Clark Gable (It Happened One Night)
Frank Morgan (The Affairs of Cellini)
William Powell (The Thin Man)

Oh, William Powell sure gave Gable a run for his money, and perhaps any other year he would have been the frontrunner.  However, Gable's cynical reporter who ends up falling for the spoiled heiress is just too good to ignore.

It should also be noted that Gable's character was the inspiration for Bugs Bunny.  Gable in It Happened One Night liked to chop on carrots, and I think would call people, "Doc".  For that, Dear Mr. Gable, we are forever grateful. 

And Now, MY Choice for the Best Picture of 1934...

BEST PICTURE



The Barretts of Wimpole Street
Cleopatra
Flirtation Walk
The Gay Divorcee
Here Comes the Navy
The House of Rothschild
It Happened One Night
Imitation of Life
One Night of Love
The Thin Man
Villa Villa!
The White Parade

Flirtation Walk, eat your heart out.

There were good films in contention, but I came away from It Happened One Night highly impressed.  I laughed and was charmed by the film.  The first time I saw it was at the Plaza Classic Film Festival in order to see films I hadn't seen, and came away so thrilled to have seen it, I don't think in all the years of going had or have or perhaps will be as impressed and as delighted to have taken a step of faith to see something as wonderful and as well-crafted as It Happened One Night, a film that is still in my Ten Best Picture Winners of All Time.

BUT WAIT, THERE'S MORE!
Going for my own choices based on the films released in 1934, I have found a mixture of official and personal nominees in these categories (and I managed to find five nominees for each...isn't that exciting?).

BEST DIRECTOR


Frank Capra (It Happened One Night)
Howard Hawks (Twentieth Century)
Norman C. McLeod (It's A Gift)
Josef von Sternberg (The Scarlet Empress)
W. S. Van Dyke (The Thin Man)

Capra would go on to win three Best Director Oscars, one shy of the record.  Despite my von Sternberg fixation I think Capra did the best work of the five mentioned for the sparkling It Happened One Night, a film that still stands the test of time and holds up all these decades later. 

BEST ACTRESS



Claudette Colbert (It Happened One Night)
Bette Davis (Of Human Bondage)
Marlene Dietrich (The Scarlet Empress)
Carole Lombard (Twentieth Century)
Myrna Loy (The Thin Man)

It is always surprising that Myrna Loy was never nominated in her entire career.  How Powell was when his longtime partner in crime (solving) wasn't is just bizarre.  I find three great comic performances and two great dramatic ones.  Dietrich, Lombard, and Loy would never win, which puts the Academy in the strange situation of justifying some of its decisions.  Colbert would win once, and Davis was all but ignored for one of her greatest roles.  I seek to rectify that here.

BEST ACTOR



Fred Astaire (The Gay Divorcee)
John Barrymore (Twentieth Century)
W.C. Fields (It's A Gift)
Clark Gable (It Happened One Night)
William Powell (The Thin Man)

Astaire simply made it all look too easy.  He became legendary for his lengthy rehearsals, refusing to film until he thought it was perfect (an altogether wise decision).   It took a lot of hard work to be so effortless.  Still, again I am simply not finding a reason to shift Gable from the winner's circle, though there were many now-legendary performances from which to choose from.

BEST ORIGINAL SONG

A new category, Best Original Song.  There were three nominees, Carioca from Flying Down to Rio, Love in Bloom from She Loves Me Not, and the winner, The Continental from The Gay Divorcee.  I don't think any of them are spectacular (though Love in Bloom would later gain fame as Jack Benny's theme song).  The Continental is a pretty song with accompanying big dance number, but it isn't that memorable now.  Granted, none of them are, but for now, I'm working with what I got.

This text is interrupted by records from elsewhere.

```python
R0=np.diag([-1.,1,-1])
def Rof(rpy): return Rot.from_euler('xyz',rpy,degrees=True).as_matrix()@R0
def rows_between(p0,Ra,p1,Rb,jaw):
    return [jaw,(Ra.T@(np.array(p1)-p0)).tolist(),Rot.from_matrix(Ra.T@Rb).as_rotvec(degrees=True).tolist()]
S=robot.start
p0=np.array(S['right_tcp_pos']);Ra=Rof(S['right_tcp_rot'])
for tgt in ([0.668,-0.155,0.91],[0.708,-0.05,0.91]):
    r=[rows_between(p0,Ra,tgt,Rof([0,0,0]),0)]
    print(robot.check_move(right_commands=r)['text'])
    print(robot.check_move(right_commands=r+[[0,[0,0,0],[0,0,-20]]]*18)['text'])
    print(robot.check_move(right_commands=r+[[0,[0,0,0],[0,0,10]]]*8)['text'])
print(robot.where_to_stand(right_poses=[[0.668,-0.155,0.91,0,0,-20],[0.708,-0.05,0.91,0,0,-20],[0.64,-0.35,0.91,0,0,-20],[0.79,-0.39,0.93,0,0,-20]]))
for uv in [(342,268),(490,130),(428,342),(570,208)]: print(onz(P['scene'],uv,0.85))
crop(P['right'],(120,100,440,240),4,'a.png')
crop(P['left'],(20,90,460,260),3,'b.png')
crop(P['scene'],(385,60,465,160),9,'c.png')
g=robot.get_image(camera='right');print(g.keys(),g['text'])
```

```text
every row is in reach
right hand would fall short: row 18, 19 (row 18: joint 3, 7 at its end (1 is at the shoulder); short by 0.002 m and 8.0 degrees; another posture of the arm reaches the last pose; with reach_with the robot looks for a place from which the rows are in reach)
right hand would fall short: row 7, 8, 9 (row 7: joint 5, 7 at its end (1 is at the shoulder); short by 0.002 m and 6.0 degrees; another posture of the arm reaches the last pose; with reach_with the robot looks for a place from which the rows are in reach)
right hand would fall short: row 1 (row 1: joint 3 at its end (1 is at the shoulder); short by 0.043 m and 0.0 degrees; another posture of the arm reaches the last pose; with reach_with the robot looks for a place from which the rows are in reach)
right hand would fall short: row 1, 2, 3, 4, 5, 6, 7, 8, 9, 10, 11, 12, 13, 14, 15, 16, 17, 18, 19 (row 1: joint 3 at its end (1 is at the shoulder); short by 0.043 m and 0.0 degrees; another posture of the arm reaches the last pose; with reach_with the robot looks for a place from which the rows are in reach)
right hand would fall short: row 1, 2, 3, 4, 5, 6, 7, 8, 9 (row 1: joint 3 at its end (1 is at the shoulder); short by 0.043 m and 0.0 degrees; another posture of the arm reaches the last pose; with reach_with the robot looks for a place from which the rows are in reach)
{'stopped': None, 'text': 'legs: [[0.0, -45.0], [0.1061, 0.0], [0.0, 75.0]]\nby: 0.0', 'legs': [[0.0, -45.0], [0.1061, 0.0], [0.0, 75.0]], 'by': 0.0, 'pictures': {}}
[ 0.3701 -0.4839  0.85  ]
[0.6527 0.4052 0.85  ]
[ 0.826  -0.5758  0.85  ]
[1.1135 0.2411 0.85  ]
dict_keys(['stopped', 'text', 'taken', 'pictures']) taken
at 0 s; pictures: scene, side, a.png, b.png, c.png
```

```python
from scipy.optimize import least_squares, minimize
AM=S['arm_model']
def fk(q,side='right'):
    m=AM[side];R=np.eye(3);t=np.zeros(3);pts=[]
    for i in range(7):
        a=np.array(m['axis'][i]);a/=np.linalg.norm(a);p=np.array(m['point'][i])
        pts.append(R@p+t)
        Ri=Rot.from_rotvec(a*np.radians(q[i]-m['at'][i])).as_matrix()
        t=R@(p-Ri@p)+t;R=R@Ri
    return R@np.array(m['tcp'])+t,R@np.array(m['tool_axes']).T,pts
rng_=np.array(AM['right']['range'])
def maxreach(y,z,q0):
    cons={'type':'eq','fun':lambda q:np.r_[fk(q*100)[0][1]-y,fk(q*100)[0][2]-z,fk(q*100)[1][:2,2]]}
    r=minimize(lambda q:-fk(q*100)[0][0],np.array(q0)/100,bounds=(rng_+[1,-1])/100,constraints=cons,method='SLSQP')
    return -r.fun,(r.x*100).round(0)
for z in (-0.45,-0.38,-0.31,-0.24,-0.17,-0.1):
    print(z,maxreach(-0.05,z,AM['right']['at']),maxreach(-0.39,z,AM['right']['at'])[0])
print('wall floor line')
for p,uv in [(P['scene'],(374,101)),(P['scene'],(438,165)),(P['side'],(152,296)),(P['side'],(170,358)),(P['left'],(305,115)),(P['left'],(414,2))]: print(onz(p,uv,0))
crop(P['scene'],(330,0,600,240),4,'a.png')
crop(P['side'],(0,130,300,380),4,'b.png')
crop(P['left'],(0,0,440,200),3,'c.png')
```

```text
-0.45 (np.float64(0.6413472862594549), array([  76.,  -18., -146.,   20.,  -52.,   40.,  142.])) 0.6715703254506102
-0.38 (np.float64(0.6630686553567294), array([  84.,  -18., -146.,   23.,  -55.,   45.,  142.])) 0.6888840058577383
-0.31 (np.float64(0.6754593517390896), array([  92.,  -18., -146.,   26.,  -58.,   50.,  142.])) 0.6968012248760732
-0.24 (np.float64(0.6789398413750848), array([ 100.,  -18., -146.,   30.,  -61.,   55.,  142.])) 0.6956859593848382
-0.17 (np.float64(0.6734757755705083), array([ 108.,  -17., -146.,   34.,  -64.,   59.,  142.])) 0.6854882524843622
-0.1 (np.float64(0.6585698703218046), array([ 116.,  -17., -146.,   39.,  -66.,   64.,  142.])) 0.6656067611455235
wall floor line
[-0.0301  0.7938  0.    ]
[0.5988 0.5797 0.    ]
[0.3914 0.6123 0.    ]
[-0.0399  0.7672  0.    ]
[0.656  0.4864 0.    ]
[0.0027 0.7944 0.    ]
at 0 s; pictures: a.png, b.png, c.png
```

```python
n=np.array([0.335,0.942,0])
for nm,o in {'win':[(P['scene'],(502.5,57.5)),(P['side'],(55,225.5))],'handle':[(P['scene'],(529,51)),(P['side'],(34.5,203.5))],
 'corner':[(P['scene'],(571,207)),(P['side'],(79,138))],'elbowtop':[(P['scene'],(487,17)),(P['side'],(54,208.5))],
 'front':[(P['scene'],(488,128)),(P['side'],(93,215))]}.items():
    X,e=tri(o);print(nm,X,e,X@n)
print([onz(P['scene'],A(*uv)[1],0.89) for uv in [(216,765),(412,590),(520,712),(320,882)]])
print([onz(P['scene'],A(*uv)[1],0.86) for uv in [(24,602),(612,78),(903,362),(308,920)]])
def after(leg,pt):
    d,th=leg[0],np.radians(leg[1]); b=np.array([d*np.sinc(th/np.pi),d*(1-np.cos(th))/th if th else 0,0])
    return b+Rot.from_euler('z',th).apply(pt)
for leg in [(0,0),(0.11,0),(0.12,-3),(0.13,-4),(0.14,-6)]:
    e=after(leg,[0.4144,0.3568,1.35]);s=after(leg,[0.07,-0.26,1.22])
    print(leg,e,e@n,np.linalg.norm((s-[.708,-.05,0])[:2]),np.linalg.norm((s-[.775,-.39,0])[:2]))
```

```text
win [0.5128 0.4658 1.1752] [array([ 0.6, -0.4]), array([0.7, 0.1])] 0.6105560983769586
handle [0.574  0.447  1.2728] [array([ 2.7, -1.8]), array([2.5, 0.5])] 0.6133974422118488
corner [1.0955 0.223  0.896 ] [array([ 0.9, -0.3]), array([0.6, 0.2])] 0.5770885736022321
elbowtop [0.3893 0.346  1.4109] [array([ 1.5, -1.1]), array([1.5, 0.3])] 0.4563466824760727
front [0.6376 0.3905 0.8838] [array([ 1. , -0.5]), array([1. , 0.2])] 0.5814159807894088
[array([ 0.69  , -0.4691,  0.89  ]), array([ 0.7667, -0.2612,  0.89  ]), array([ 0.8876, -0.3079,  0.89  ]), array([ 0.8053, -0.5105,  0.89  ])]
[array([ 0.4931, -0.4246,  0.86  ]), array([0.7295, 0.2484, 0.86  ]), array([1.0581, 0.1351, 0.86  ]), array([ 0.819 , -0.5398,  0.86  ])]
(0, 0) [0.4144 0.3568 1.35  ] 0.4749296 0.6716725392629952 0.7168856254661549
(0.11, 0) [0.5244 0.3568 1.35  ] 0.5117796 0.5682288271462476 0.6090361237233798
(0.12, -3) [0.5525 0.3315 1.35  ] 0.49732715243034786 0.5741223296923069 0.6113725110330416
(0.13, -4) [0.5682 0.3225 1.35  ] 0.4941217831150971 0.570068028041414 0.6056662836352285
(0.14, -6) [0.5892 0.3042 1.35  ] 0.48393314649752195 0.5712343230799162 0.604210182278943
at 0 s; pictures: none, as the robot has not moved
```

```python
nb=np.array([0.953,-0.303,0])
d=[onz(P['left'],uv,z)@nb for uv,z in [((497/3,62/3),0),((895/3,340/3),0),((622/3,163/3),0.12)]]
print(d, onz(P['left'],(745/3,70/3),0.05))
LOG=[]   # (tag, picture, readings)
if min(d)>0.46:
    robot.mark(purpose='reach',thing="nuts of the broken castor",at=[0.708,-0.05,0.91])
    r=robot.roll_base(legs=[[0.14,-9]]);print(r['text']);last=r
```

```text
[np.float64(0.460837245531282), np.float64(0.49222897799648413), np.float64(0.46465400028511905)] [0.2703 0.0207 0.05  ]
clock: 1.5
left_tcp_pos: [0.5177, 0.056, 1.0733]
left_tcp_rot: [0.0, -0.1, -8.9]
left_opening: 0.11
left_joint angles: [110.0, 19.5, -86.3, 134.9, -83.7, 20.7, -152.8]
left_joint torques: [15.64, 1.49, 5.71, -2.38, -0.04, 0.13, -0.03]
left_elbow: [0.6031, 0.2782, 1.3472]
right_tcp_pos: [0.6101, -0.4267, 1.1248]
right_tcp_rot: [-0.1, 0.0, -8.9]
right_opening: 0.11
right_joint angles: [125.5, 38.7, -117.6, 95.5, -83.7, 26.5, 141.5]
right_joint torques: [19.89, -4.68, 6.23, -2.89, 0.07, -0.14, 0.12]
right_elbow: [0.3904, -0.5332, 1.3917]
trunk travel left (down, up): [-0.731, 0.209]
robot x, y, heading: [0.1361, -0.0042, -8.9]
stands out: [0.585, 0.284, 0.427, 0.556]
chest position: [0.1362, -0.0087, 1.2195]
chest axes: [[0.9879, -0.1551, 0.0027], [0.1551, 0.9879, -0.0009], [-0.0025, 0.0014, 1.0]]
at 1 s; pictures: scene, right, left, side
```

I'm going a little contrarian in my choice:


From Flying Down to Rio: The Carioca
Music by Vincent Youmans
Lyrics by Edward Eliscu and Gus Kahn

And Now, MY Choice for the Best Picture of 1934 (from my list of nominees)...



Cleopatra
The Gay Divorcee
It Happened One Night
The Scarlet Empress
The Thin Man

Honestly, comedies don't get much better than this.

Next Week, The 1935 Oscars.

* As Bette Davis was a write-in candidate, she is not officially listed as a nominee.